Gandalf is a spin-off from the blocked toilet pipes and the week stay in Puerto Del Ray marina, Fajardo needed to fix them. Wandering around the capital city, San Juan, in our hire car we came across a bicycle shop. They happened to have my Christmas present in stock. A gleaming new bicycle is now tucked away awaiting Christmas day. Until then, Gollywog gets chased by some very large and aggressive dogs in the wilds of Puerto Rico. I am not impressed with these canine packs. It seems you either brave the heavy traffic of the populated areas or risk being torn to bits by packs of wild dogs in the rural wilds.
If it's not vicious dogs it is jelly fish. The great big dinner plate ones we encountered in Sun Bay, Vieques and Puerto Patillas didn't sting, even when I kicked them. However, the box jelly fish stings are particularly nasty and had me in severe pain with fluid pouring from the sting sites. There had been no jelly fish for the previous two days at the glorious island of Caja de Muerto (coffin island). This nominated wildlife park, with its outstanding beach and clear waters, attracts weekend visitors from Ponce on mainland Puerto Rico. Anchoring is not allowed. We anchored for 5 days. Mostly, it was just us, the endangered turtles, Berty the massive barracuda and the security guard that inhabited the place. The jelly fish visited for one day. It was the only lovely anchorage we had discovered in Puerto Rico so we made the most of it before lack of water and fresh provisions drove us to Ponce.

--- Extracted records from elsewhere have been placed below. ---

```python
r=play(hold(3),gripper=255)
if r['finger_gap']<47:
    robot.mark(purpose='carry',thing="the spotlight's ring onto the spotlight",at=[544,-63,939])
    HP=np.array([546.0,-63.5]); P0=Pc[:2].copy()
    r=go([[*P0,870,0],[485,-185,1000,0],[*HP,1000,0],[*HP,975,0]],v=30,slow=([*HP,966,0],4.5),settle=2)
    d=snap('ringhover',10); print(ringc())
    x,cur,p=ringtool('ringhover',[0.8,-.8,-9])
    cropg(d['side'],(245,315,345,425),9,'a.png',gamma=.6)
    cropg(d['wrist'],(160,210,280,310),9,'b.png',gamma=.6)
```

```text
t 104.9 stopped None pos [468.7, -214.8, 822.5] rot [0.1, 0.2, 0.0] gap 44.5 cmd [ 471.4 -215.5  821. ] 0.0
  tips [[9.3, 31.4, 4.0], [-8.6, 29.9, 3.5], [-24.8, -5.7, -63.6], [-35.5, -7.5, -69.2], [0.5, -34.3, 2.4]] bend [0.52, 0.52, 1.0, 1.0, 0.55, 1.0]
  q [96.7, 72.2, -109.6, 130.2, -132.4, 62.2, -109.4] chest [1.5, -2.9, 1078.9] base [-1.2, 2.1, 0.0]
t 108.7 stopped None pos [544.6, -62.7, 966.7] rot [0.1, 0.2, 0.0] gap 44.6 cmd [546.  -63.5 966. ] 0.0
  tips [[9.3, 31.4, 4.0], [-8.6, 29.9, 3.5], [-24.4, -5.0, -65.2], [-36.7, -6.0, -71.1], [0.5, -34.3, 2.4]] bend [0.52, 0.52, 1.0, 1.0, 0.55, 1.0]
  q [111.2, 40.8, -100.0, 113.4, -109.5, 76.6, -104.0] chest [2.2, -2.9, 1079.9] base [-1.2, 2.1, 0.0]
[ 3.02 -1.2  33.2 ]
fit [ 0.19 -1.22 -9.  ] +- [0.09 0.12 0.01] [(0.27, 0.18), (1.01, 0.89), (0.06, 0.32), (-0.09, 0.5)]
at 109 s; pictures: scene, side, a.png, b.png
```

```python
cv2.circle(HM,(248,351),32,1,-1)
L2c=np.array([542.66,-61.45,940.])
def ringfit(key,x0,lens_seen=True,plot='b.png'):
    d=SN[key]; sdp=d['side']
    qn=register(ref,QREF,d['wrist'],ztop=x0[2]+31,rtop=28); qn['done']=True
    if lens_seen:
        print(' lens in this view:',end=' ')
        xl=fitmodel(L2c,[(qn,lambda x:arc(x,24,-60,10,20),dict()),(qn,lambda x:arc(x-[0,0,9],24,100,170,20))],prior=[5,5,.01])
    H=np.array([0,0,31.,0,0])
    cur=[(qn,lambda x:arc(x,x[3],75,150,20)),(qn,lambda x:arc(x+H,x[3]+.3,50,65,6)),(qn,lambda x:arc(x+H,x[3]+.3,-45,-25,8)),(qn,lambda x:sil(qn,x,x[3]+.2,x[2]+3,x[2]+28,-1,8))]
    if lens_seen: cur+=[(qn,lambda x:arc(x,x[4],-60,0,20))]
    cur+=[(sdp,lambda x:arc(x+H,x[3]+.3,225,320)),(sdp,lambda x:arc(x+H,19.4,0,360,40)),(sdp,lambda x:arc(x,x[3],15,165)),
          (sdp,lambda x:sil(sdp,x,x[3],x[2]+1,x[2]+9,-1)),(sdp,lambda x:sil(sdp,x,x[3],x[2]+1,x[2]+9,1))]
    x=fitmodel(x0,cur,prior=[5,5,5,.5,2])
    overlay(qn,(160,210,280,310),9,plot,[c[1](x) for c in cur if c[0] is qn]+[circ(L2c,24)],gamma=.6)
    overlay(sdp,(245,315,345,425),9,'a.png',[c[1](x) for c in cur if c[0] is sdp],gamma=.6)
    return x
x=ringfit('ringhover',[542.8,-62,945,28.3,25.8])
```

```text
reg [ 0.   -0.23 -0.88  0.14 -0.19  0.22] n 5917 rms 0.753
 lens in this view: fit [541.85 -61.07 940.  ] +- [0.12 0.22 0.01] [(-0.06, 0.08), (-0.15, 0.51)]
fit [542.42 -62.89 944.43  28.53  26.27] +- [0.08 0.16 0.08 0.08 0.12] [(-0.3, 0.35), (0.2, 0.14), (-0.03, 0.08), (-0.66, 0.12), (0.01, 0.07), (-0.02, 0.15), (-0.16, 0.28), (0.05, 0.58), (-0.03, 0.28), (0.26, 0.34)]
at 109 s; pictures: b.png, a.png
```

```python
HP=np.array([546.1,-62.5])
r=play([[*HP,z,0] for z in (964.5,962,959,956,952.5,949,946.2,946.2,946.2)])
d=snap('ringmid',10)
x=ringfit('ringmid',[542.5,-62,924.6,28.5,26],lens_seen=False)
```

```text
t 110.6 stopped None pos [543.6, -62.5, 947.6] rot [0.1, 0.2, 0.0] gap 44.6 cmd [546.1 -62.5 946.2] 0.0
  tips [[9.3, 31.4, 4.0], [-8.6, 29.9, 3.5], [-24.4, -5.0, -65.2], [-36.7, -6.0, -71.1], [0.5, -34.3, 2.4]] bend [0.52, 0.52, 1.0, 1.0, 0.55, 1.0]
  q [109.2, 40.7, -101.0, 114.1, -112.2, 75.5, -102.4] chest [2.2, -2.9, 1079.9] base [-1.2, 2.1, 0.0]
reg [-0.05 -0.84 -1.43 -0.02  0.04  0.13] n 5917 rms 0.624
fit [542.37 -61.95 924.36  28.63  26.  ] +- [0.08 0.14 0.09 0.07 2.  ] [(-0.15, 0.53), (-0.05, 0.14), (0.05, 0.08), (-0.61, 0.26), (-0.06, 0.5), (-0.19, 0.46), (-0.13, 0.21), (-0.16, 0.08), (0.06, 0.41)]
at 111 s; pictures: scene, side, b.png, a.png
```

Pressed for time, we crossed the Mona Passage to the Dominican Republic with rougher conditions than we would have liked. The winds went from gale force to calm within 12 hours leaving us bouncing on the waves in the dark. Compensation came by way of vivid phosphorescence and a shooting star display to rival that of the Perseids. Our passage coincided with the peak of the Geminid shower and the dark of the moon. It was spectacular! Great sparkling trails lit up the sky in an almost continuous stream. We had not seen such vivid stars or such a display since our crossing to Madeira a couple of years ago. Still, we were pleased when we dropped anchor off the island of Saona. According to the Mayans, the world ends shortly and this seems like an excellent place to await it. After it is over, we will move on to Marina Zarpar in Boca Chica where we can remedy our illegal squatter status by officially checking-in to the Dominican Republic.